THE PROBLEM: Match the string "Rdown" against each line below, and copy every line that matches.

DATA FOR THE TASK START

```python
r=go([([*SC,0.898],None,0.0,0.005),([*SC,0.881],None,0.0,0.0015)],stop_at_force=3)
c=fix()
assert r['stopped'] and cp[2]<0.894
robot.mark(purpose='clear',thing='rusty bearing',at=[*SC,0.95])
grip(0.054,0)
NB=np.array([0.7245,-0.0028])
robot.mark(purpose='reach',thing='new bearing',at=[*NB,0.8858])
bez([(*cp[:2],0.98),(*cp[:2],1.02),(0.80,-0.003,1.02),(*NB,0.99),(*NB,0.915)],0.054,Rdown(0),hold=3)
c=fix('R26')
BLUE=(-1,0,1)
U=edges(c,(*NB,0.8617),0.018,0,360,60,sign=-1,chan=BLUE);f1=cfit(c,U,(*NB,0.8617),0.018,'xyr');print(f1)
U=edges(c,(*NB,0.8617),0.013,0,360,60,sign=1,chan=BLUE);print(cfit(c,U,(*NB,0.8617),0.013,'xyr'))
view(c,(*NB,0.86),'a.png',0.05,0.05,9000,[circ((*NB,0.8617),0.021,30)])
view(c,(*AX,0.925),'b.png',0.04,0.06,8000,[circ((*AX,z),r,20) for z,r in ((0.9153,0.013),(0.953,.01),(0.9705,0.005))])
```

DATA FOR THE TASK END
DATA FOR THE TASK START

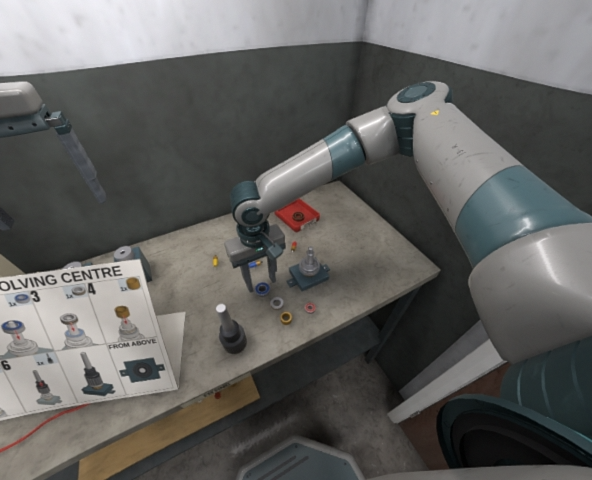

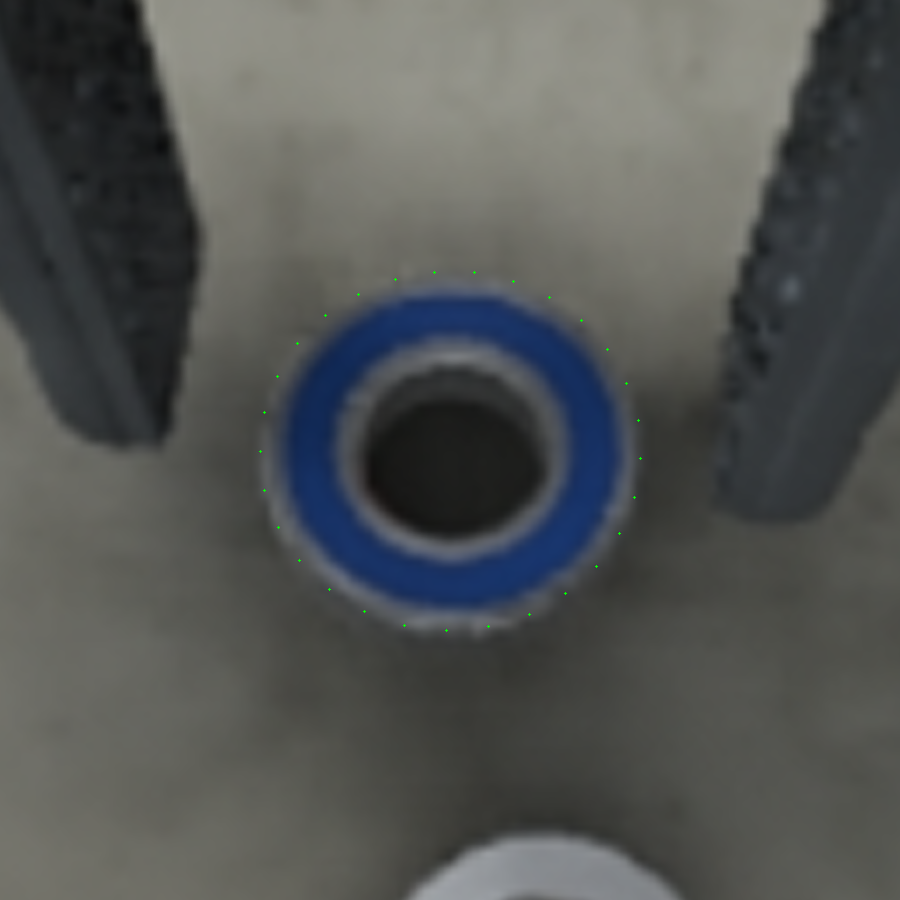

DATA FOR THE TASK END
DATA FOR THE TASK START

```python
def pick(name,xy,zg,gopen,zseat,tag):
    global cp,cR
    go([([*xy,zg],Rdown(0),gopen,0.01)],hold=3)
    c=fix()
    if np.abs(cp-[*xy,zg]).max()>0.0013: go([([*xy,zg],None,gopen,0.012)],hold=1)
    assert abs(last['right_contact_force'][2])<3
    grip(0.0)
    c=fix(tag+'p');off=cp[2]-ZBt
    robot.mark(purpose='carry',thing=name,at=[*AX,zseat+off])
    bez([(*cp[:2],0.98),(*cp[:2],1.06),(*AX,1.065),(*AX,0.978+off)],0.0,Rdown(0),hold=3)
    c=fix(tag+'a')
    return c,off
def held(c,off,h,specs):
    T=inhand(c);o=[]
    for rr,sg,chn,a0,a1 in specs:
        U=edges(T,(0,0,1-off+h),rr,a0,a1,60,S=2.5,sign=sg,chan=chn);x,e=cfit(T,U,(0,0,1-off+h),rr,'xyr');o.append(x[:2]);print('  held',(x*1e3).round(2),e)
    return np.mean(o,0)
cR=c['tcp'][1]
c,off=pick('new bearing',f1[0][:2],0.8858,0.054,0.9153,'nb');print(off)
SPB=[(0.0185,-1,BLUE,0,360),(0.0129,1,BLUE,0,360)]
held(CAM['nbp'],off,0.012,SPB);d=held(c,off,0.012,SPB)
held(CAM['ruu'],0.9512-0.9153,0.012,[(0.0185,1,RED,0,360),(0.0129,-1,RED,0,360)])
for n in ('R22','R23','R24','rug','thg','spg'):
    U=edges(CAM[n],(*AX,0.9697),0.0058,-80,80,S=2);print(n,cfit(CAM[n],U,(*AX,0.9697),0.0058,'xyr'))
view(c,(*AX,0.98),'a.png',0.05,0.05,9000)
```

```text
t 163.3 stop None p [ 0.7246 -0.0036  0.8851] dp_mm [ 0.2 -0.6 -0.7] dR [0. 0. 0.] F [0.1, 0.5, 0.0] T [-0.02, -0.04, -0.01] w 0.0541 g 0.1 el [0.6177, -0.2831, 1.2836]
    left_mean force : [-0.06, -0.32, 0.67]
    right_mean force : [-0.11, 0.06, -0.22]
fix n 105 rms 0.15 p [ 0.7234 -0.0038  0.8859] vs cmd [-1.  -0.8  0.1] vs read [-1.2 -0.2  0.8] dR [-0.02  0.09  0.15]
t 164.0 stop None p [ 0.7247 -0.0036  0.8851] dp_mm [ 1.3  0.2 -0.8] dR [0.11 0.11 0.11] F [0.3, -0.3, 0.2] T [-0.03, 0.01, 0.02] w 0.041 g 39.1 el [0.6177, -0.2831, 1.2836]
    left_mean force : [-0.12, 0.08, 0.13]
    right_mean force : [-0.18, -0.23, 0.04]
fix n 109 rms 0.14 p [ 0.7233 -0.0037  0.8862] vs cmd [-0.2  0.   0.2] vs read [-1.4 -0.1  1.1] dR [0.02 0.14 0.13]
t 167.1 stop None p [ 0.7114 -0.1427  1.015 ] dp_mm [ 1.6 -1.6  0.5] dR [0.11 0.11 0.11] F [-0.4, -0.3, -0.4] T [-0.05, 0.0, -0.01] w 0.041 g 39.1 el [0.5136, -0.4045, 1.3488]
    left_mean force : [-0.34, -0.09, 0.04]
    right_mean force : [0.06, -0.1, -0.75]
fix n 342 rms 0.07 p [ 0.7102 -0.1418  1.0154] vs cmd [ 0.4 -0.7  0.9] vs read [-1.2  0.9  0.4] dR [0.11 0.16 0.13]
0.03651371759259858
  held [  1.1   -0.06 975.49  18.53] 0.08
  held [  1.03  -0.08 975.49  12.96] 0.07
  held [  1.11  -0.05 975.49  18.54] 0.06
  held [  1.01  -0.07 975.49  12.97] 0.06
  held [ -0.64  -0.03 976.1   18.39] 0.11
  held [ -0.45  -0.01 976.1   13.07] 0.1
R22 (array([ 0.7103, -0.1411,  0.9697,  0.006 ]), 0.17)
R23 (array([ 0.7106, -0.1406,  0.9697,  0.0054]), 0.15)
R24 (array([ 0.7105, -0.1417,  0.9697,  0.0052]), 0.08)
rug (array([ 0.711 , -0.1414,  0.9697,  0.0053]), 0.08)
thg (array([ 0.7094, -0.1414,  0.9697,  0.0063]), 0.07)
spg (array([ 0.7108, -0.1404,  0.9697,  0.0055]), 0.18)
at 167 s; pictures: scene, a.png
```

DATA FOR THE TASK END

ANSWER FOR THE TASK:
bez([(*cp[:2],0.98),(*cp[:2],1.02),(0.80,-0.003,1.02),(*NB,0.99),(*NB,0.915)],0.054,Rdown(0),hold=3)
    go([([*xy,zg],Rdown(0),gopen,0.01)],hold=3)
    bez([(*cp[:2],0.98),(*cp[:2],1.06),(*AX,1.065),(*AX,0.978+off)],0.0,Rdown(0),hold=3)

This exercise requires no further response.